The professor also pays attention to the hypothesis of murders for vested interests, as in India, where an ancient custom of killing the widow when her husband dies, would be serving as a pretext for obtaining inheritances. "In countless cases reported by researchers in this region, women are killed in the context of a land dispute, in the context of a conflict between families, or for any other reason, and their death is presented as an 'honor crime'. Yet another reason why it is so difficult to estimate the number of murders committed under this allegation", he states.
The Latin term is 'femicide'
During the three-day meeting at Unicamp, researchers from the Middle East heard a lot about the implementation of police stations specialized in assisting women in Brazil and about jurisprudence. “We have little data on the murders of women in Latin America, with the exception of Costa Rica, which, being a small country, allowed the study of all cases over a period of the last 20 years. Researchers from this and other countries, instead of honor crimes, prefer to use the term 'femicide' for the murders of women within the context of a violent domestic relationship”, explains professor Mariza Corrêa, from Pagu.

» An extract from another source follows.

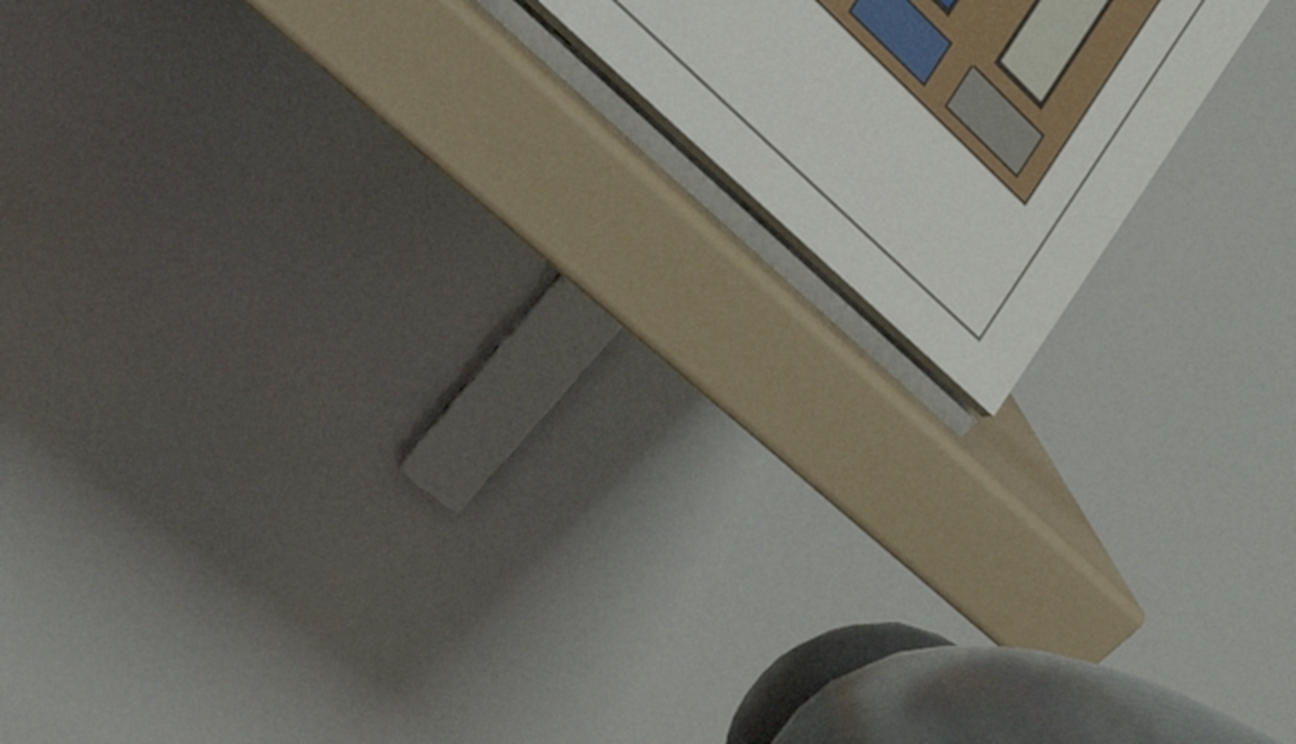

The Unicamp anthropologist states that, in the case of Brazil, the use of legitimate defense of honor has been gradually reduced by the action of higher courts, which have the power to send the husband who kills his wife to a new trial and is acquitted by the courts of the jury. “This argument is not included in the Penal Code and, as a tradition, it has been systematically opposed by the feminist movement since the 1970s. There is an increasing number of invalidated sentences. There is already established jurisprudence that honor is inherent to the person, that no one can attack the honor of another; if a woman commits adultery, she hurts her own honor”, says the teacher.

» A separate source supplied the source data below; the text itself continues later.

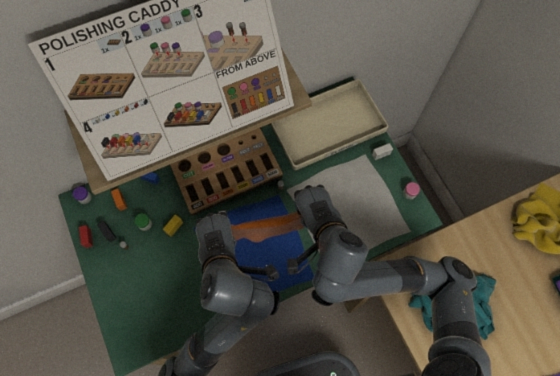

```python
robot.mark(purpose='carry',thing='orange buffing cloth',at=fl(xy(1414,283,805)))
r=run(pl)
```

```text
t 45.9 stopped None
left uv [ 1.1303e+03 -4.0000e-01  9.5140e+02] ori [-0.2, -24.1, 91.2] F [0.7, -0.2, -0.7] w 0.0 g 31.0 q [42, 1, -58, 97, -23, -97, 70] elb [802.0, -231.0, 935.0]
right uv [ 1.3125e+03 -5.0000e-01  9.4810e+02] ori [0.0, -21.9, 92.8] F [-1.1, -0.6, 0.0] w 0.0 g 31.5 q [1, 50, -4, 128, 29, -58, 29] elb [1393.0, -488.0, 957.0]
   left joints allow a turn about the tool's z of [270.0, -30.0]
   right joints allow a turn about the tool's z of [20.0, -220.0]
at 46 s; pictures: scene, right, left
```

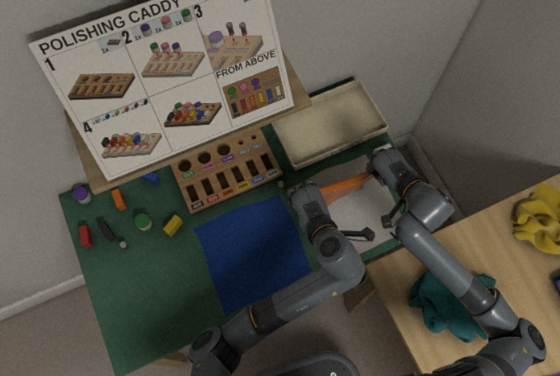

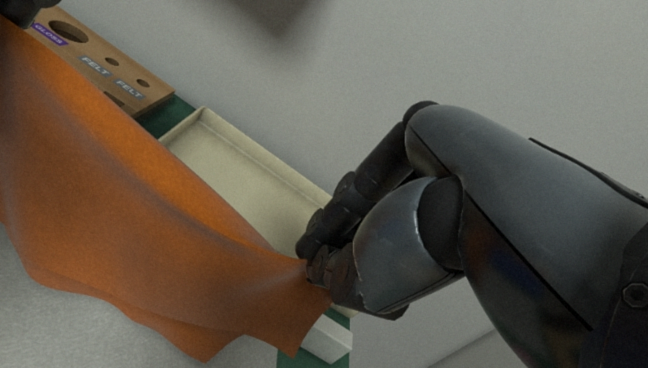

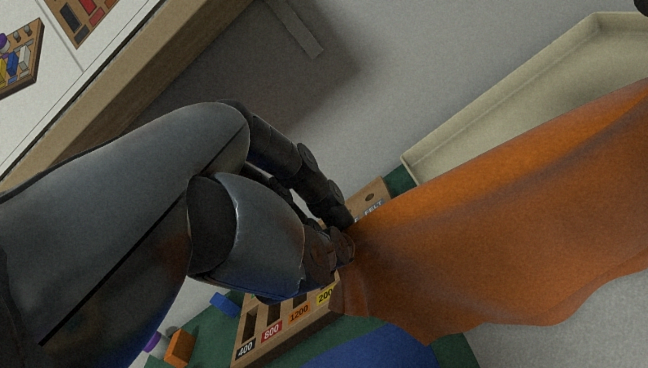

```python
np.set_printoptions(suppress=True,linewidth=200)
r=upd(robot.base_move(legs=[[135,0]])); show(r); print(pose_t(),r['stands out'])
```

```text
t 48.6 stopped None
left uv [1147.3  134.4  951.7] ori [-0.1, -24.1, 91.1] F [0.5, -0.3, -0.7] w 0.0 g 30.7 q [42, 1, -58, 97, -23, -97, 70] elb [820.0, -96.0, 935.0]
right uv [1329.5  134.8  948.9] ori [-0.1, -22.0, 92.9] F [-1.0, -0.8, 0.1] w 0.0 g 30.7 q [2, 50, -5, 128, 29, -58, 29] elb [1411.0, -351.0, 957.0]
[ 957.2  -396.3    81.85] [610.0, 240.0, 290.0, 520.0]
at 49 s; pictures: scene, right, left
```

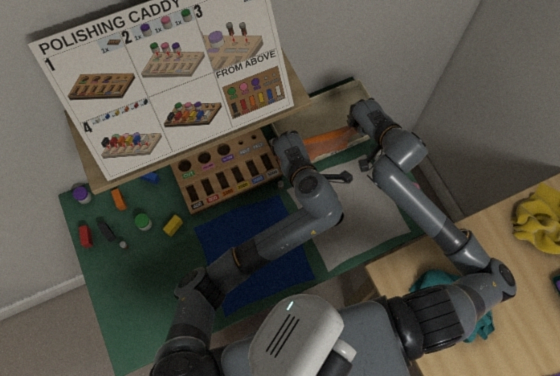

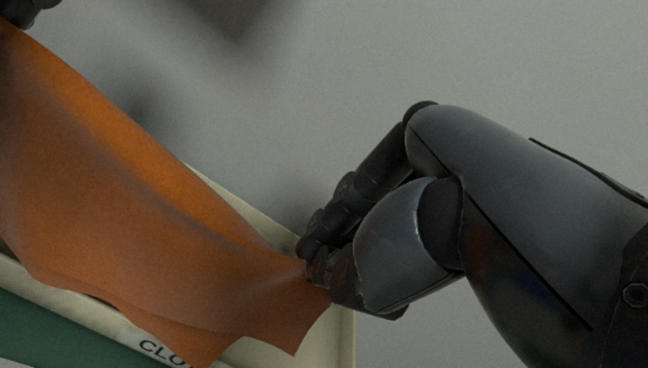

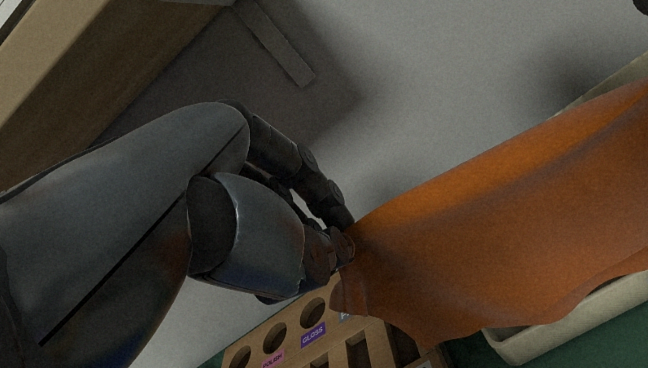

Mariza Corrêa is the author of the book “Morte em Família”, the first research bringing a feminist perspective on homicides between couples, having examined legal processes and the use of honor as a defense strategy by men. “When I arrived in Campinas, in 1970, there was a trial in a controversial case involving the prosecutor who killed his adulterous wife and ended up acquitted. 'Campinas washed away his honor', was the headline in the newspaper”, she recalls. She observes that, in Latin American countries, the reasons for the murder of women by their partners are no less futile than in the Middle East: jealousy, wounded vanity, arrogance, transformed later, at trial, into “defense of family honor , threatened by the immoral behavior of the victim.”